Pour tendre un miroir aux faits dans leur implacable nudité, Maria Malagardis, grand reporter à Libération qui a couvert le génocide des Tutsi au Rwanda, prend des détours féconds : le recul du temps, qui a permis de mettre au jour les responsabilités, et nous fait remonter jusqu’à l’imminence des événements – avoir attendu qu’advienne cet « après » –, l’aide aujourd’hui à s’enraciner sans fard dans l’avant ; le choix de la forme romanesque ; celui, enfin, de ne pas nommer le pays et les ethnies en présence, pour faire advenir la catastrophe sous nos yeux en une « lave silencieuse ». Frontale. Flagrante.
A partir du meurtre de six enfants, en novembre 1993, l’enquête de deux casques bleus déroule un écheveau de forces visibles et invisibles, à mesure que la haine de l’« ethnie majoritaire » pour la « minoritaire » empoisonne les consciences, au vu et au su de tous. Le roman se fracasse contre cette menace, processus insupportable qui mènera, entre avril et juillet 1994, à une extermination pourtant annoncée par ses commanditaires, reposant sur une manipulation à grande échelle.
Maria Malagardis fait, de l’assassinat de ces enfants par le pouvoir, qui s’en dédouane en accusant les rebelles, la préfiguration du meurtre d’un million de personnes. Arachnéenne, l’enquête dévide une mécanique tragique, soulignant le rôle de chacun (le régime, la France, l’Eglise catholique).

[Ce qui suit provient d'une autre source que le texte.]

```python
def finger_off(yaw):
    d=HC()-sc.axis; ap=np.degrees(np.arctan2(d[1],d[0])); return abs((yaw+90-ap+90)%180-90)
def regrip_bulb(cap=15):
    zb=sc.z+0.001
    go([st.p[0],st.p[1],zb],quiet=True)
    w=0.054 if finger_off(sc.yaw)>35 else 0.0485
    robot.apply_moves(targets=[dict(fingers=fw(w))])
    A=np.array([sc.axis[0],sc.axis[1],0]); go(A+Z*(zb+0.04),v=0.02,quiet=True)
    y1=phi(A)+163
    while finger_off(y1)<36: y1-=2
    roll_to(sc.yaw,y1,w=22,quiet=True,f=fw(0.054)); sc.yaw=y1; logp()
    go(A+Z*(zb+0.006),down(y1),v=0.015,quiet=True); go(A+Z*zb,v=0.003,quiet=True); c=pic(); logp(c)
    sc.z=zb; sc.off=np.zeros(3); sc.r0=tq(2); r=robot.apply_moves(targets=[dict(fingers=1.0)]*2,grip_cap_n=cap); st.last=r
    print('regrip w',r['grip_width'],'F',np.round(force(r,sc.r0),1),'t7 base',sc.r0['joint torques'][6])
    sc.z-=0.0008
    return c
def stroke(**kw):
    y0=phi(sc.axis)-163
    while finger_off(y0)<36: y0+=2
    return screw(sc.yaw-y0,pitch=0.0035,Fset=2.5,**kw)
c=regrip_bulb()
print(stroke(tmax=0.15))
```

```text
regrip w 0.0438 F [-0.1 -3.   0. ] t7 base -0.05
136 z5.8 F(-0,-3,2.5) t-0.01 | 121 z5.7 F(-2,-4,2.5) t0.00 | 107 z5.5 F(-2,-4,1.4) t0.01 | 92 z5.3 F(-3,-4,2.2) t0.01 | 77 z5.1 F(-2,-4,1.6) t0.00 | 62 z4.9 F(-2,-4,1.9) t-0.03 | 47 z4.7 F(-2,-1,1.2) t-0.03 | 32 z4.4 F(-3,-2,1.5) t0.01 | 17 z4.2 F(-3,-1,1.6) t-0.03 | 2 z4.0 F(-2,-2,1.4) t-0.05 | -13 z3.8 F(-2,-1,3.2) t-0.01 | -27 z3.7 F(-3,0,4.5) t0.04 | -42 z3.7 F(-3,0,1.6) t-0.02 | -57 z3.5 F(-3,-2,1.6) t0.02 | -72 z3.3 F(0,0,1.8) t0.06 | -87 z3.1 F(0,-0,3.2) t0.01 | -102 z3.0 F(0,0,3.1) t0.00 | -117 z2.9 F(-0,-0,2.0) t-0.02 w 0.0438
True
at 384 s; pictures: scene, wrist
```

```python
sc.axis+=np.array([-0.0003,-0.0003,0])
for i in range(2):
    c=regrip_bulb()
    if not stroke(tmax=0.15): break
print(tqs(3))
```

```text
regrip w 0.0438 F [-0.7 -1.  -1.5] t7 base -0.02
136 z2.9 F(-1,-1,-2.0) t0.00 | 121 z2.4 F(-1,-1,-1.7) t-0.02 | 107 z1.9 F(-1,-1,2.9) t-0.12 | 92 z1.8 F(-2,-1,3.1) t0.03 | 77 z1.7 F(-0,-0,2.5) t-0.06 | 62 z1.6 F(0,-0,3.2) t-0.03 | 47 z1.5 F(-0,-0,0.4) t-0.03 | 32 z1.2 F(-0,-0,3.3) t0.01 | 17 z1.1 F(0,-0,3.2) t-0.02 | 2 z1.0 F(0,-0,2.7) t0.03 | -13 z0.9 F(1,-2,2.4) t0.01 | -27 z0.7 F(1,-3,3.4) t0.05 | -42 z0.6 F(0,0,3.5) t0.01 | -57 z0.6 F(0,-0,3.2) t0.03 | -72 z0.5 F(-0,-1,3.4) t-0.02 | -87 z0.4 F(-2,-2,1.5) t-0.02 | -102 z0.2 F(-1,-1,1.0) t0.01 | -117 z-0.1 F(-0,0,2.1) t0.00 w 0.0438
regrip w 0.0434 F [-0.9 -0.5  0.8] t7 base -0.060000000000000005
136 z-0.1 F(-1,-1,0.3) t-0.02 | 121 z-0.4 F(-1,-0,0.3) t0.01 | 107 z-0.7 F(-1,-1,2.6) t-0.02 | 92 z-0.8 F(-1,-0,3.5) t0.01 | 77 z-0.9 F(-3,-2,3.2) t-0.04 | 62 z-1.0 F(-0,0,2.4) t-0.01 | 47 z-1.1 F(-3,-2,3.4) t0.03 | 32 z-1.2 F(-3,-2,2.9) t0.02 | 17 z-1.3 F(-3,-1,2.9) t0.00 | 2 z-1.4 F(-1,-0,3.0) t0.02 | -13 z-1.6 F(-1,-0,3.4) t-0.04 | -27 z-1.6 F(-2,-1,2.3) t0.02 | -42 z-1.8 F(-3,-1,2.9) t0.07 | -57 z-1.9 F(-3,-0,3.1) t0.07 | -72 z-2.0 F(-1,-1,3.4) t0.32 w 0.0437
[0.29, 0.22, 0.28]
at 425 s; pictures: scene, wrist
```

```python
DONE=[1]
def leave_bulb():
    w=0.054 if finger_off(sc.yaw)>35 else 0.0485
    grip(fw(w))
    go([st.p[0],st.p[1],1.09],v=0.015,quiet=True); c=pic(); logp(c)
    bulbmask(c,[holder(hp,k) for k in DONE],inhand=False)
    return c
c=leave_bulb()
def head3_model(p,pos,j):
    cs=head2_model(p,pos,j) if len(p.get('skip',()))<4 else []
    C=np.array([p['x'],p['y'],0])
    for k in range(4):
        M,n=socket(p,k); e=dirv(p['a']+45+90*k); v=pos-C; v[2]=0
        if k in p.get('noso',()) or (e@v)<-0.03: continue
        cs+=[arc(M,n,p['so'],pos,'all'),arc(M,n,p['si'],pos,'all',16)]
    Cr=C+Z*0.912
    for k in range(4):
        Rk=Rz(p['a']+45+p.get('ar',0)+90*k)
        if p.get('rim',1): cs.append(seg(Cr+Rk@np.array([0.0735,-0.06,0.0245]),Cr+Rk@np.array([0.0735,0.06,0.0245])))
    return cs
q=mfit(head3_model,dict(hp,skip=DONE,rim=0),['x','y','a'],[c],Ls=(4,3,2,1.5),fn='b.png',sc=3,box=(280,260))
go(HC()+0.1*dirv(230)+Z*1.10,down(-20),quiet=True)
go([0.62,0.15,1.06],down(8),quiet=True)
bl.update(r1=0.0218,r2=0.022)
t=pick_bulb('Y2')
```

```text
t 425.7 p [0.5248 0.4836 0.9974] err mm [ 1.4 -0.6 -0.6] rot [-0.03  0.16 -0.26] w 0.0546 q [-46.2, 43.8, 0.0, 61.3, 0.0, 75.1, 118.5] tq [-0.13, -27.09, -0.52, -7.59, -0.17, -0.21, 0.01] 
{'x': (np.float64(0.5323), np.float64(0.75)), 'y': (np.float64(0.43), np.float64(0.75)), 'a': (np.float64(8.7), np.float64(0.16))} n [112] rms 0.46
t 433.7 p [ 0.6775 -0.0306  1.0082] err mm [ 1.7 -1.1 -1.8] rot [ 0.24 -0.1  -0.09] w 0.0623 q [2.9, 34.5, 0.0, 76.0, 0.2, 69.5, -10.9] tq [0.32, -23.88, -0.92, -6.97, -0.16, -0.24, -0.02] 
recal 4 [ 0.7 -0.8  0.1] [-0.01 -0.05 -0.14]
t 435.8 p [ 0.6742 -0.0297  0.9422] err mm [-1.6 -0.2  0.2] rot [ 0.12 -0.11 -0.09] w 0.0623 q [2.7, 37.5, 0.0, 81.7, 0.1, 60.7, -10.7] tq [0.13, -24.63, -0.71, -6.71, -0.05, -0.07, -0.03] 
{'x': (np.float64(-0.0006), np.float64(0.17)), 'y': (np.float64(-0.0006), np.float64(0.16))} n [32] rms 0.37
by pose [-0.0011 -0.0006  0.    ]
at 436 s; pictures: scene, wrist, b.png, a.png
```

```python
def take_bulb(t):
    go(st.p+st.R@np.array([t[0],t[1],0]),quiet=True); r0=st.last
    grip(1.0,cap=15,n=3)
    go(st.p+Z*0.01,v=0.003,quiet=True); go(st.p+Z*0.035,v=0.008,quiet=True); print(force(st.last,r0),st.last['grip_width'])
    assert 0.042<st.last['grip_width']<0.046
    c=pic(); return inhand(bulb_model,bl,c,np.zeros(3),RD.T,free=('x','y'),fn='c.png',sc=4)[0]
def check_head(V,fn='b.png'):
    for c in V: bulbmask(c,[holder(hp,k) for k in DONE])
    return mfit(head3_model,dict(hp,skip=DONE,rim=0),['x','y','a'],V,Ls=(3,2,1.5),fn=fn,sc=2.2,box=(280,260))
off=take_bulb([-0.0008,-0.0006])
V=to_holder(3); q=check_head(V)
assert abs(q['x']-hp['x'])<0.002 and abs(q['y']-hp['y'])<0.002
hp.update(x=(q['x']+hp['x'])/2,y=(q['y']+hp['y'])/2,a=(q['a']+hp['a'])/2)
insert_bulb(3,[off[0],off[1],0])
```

En ne nommant pas comme tels Tutsi et Hutu, le roman pointe l’ethnicisation artificielle du conflit qui a déchiré le Rwanda au XXe siècle. Pour rendre leur intégrité aux victimes du génocide, il dissout en actes la propagande raciste, faisant advenir, dans le langage même, la réunion de ces deux ethnies au sein d’un même peuple.